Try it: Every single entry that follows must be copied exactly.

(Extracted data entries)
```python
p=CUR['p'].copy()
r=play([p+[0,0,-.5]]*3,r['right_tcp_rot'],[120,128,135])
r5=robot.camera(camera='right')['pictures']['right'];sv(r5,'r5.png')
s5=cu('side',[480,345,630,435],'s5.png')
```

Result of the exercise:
```python
p=CUR['p'].copy()
r=play([p+[0,0,-.5]]*3,r['right_tcp_rot'],[120,128,135])
r5=robot.camera(camera='right')['pictures']['right'];sv(r5,'r5.png')
s5=cu('side',[480,345,630,435],'s5.png')
```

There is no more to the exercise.